Wie ich darauf komme?
Demokratie bedeutet Herrschaft des Volkes. Doch wenn nicht einmal mehr 50% von ihrem Wahlrecht gebrauch machen, wo bleibt da der Volkswille? Sicher könnte man sagen, dass sie auch eine Wahl getroffen haben, nämlich nicht zu wählen. Doch ist es wirklich so? Die mangelnde Wahlbeteiligung liegt nicht am allgemeinen Desinteresse.
Viele können sich nur einfach nicht mehr mit den „großen“ politischen Parteien identifizieren. Doch kleine Parteien (so die einhellige Medienmeinung) sind „nicht wählbar“….aus welchen Gründen auch immer.

Also bleibt dem Bürger doch nur noch folgende Wahl:
1. jemanden zu wählen, mit dem man sich nicht identifizieren kann
2. jemanden zu wählen, mit dem man sich nicht identifizieren darf
3. oder gar nicht zu wählen

Ist das das Ergebnis einer großen Idee? Ich glaube, die Demokratie in dieser Form (der Repräsentative Demokratie) ist gescheitert.

Und was meint ihr?

(PS: Eh die Frage kommt, ich war wählen)

Lucky punch
27.03.2006, 21:58
Wenn das Volk nicht wählen geht: ja.

Kenshin-Himura
27.03.2006, 22:17
Ist die Demokratie in der heutigen Form in Deutschland gescheitert?
Wie ich darauf komme?
Demokratie bedeutet Herrschaft des Volkes. Doch wenn nicht einmal mehr 50% von ihrem Wahlrecht gebrauch machen, wo bleibt da der Volkswille? Sicher könnte man sagen, dass sie auch eine Wahl getroffen haben, nämlich nicht zu wählen. Doch ist es wirklich so?
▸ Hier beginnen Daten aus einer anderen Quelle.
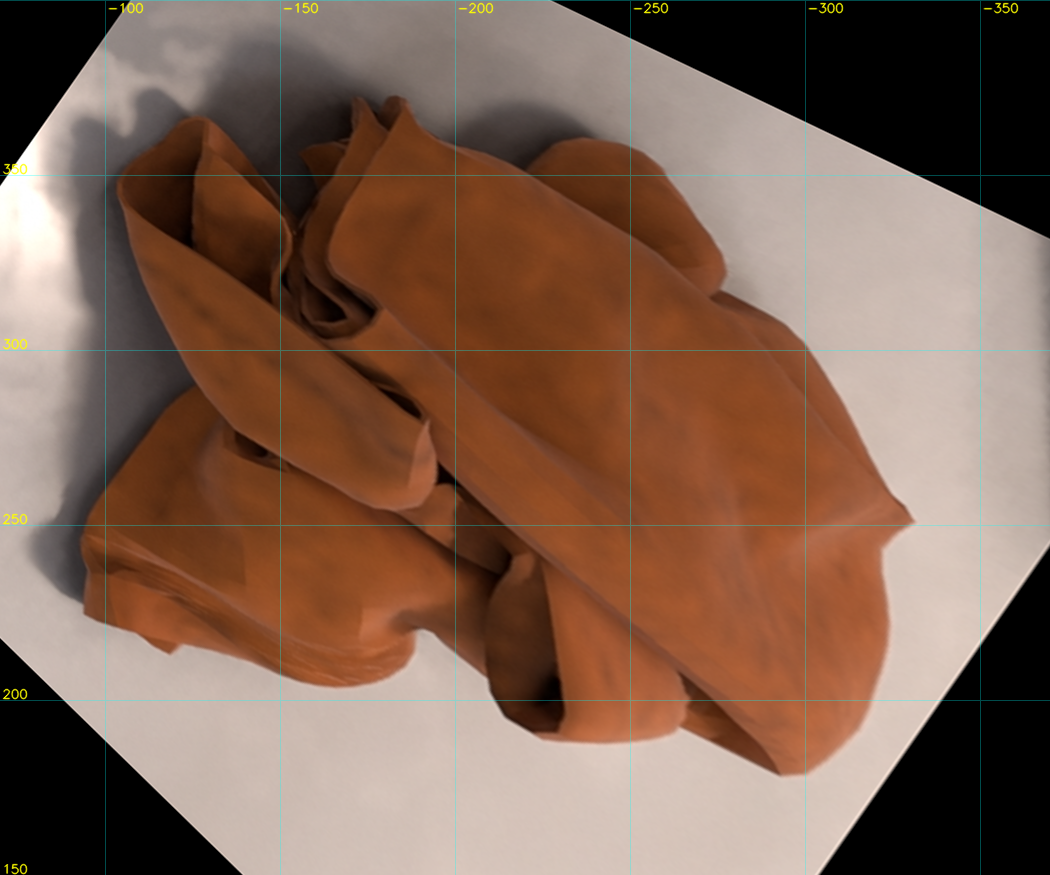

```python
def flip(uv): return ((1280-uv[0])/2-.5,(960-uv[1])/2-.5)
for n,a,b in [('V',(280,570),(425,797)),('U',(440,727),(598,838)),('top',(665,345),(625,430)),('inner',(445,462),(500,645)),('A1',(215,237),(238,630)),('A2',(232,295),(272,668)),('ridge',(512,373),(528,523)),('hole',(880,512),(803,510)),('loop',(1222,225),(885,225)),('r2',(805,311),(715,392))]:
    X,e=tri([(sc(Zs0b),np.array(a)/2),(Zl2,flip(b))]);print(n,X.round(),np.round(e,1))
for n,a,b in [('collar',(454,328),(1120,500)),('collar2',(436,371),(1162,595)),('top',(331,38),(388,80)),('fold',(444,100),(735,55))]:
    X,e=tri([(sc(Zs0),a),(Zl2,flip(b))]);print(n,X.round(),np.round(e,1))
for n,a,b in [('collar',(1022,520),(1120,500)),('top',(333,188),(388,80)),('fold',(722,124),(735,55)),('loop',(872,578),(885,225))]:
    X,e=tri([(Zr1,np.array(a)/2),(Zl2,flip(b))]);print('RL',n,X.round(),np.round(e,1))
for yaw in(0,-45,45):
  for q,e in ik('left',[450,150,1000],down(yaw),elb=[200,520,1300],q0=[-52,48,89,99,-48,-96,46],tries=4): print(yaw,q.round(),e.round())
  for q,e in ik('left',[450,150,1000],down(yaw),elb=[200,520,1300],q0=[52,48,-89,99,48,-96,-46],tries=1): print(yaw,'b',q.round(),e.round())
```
Die mangelnde Wahlbeteiligung liegt nicht am allgemeinen Desinteresse.
Viele können sich nur einfach nicht mehr mit den „großen“ politischen Parteien identifizieren. Doch kleine Parteien (so die einhellige Medienmeinung) sind „nicht wählbar“….aus welchen Gründen auch immer.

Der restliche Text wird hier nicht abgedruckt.